In fact, liquidation is something of a theme running through Popovtsev's dealings with IK-2. In early 2015, he registered a firm called Altair and, before the year was out, that company signed 18 contracts with IK-2 for just over 46 million rubles. Then it went out of business. He founded Ovoshchevod in 2012, and in 2013-14 he signed 59 contracts with IK-2 for over 106 million rubles. In 2015, that firm was officially moved to Altai Krai and within six months had been closed down. In 2015, Popovtsev founded a firm called Selkhoztorg; it concluded 11 contracts with IK-2 worth at least 34 million rubles before it was transferred to the very same address in Altai Krai in January 2016 and closed down eight months later.

Gleb Popovtsev's close business ties to IK-2 have been facilitated by Artyom Yevseyenko, the prison's director since July 2016.

Fedyarov explains that moving a firm to another region is a common way of hiding documentation relating to state contracts and other accounting. "Altai Krai is well-known for the in-migration of such firms which are used for liquidating assets," he explains. Existing records suggest that none of Popovtsev's firms possessed the assets or resources necessary to fulfill the contracts they signed, he adds.

Evading Prosecution

Although Popovtsev was not a member of United Russia, the Kremlin-controlled political party that has dominated legislative and executive power in Russia since 2001, he entered the Novosibirsk Oblast legislature on the party's ticket in July 2015. His election came just as he was being caught up in a local scandal involving the alleged embezzlement of 7.2 million rubles and the possible illegal takeover of a firm called OST.

According to documents in RFE/RL's possession, Novosibirsk police investigators several times asked prosecutors to open criminal cases against Popovtsev. In each case, prosecutors refused, claiming there was no evidence a crime had been committed. In the end, OST's 60-year-old bookkeeper, Nadezhda Legecheva, was sentenced to five years in prison in connection with the case.

Fedyarov's investigation uncovered one other case that raises eyebrows. In 2014, Popovtsev's company Yarkovskoye was virtually insolvent and owed the state agricultural bank Rosselkhozbank some 26 million rubles. Because the firm was in bankruptcy, it could not participate in state tenders. However, another Popovtsev firm, Ovoshchevod, signed a 28.5 million-ruble contract with IK-2 and paid off the debt to Rosselkhozbank.
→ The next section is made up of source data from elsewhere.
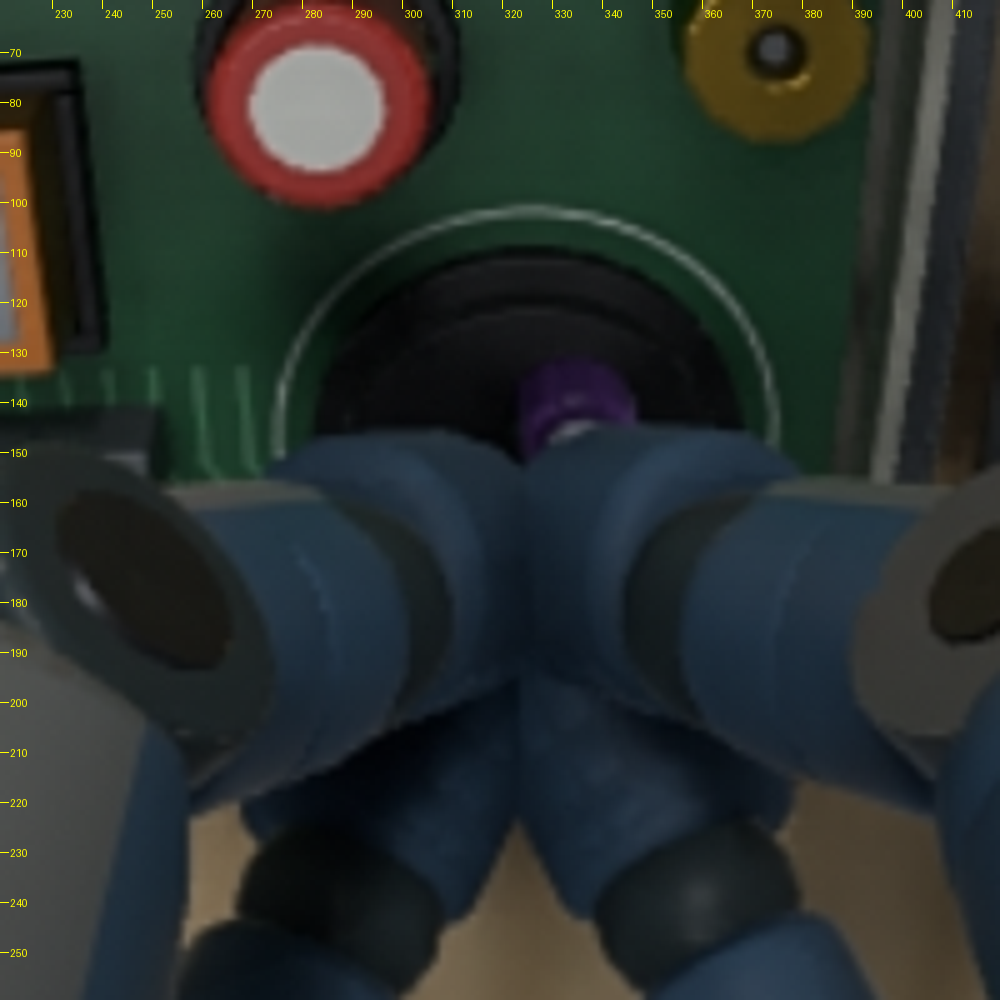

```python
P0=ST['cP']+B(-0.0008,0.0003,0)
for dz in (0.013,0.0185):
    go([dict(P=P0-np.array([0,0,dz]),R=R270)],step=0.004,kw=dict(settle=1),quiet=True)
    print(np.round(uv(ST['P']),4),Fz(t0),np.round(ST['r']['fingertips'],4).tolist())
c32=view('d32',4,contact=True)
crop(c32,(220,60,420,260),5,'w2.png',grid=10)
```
Yarkovskoye again began signing contracts with FSIN structures, while Ovoshchevod was moved to Altai Krai and liquidated.

Fedyarov says he believes that moment was extremely risky for Popovtsev because if Rosselkhozbank had taken Yarkovskoye into receivership, it would have had complete access to documentation about how the loan money was spent and all of the company's FSIN contracts.